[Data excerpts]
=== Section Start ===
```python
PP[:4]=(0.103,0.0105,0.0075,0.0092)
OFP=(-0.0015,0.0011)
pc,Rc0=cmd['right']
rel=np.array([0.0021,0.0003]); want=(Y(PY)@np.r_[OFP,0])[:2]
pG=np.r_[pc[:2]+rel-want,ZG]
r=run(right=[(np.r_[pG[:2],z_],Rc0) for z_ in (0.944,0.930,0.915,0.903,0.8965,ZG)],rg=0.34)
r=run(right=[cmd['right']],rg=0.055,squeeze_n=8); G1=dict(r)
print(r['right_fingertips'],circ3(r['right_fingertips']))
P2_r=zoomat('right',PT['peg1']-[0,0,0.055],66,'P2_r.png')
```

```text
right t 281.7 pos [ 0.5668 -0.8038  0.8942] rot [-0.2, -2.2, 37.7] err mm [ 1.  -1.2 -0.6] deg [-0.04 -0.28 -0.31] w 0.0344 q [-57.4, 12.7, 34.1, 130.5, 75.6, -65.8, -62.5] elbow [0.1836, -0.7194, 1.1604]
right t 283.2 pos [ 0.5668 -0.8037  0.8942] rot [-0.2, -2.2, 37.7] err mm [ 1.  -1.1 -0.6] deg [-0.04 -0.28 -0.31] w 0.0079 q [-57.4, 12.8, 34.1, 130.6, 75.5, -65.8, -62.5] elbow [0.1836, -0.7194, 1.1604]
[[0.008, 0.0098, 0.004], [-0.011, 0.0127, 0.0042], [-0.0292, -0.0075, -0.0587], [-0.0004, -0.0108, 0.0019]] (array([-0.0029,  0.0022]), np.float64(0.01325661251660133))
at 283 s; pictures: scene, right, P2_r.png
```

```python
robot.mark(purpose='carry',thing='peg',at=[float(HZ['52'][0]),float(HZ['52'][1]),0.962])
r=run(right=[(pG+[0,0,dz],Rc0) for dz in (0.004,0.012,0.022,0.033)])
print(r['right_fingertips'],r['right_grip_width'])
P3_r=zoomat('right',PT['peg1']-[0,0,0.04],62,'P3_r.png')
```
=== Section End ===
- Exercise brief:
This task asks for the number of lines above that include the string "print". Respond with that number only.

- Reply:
2